Fund manager Jeremy Grantham, long a Federal Reserve critic, issued a blistering attack on Fed policies Wednesday, likening its strategy of low interest rates and monetary easing to a Halloween horror movie that is dangerous and destabilizing to the economy.
"In almost every respect, adhering to a policy of low rates, employing quantitative easing, deliberately stimulating asset prices, ignoring the consequences of bubbles breaking, and displaying a complete refusal to learn from experience has left Fed policy as a large net negative to the production of a healthy, stable economy with strong employment," Grantham, chief investment officer of GMO, an investment management firm in Boston said.
Grantham's quarterly note to clients came with a mock horror movie image titled, "Night of the Living Fed: Something Unbelievably Terrifying."Click here to read the note.
The comments by Grantham, a well-respected voice in the financial community, contributed to the selloff in stocks on Wednesday.

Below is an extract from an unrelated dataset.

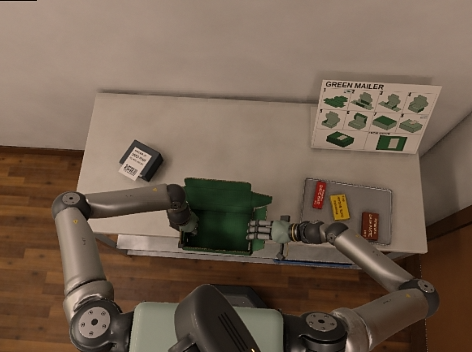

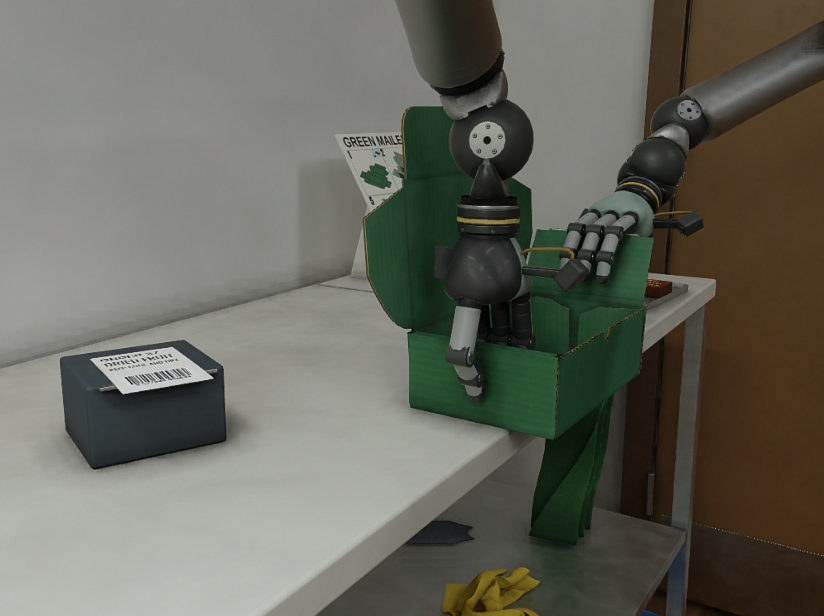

Stocks extended their losses as concerns grew that the Fed's next round of quantitative easing may actually be less agressive than expected.
The central bank, which has already bought about $1.7 trillion worth of Treasury and mortgage-related debt, is expected to launch a second round of asset purchases next week of anywhere from $500 billion to $2 trillion. But the Wall Street Journal reported Wednesdaythat the central bank may start buying only a few hundred billion dollars over several months.
Grantham, meanwhile, said the Fed's policies under both Alan Greenspan and Ben Bernanke have led to runaway commodity prices, asset bubbles, a falling dollar and are likely to have no long-term benefit for the economy.
The investment manager said if he were a "benevolent dictator," he would "strip the Fed of its obligation to worry about the economy and ask it to limit its meddling to attempting to manage inflation."
The problem with quantitative easing —the Fed policy of stimulating the economy through actions such as purchases of long-term debt — is it has historically led to the creation of more debt in the economy, as well as higher asset prices, and has not led to higher rates of GDP growth.
Instead, lower rates “encourage speculation in markets and produce higher-priced and therefore less rewarding investments, which tilt markets toward the speculative end,” Grantham wrote. “Sustained higher prices mislead consumers and budgets alike.”
Grantham's attacks were not centered just on the current administration.
"In my opinion, capitalism has been manipulated far more, and more dangerously, by the last two Republican-appointed Fed bosses than everything else added together," he wrote. "It is naïve, if fashionable, to blame the rather lame current Administration for all of our problems. They inherited a cake already baked or, better, “half baked,” and the master bakers were the current and former Fed bosses, and the underbaker (not quite an undertaker, but nearly) was Hank Paulson with his “contained” sub-prime crisis."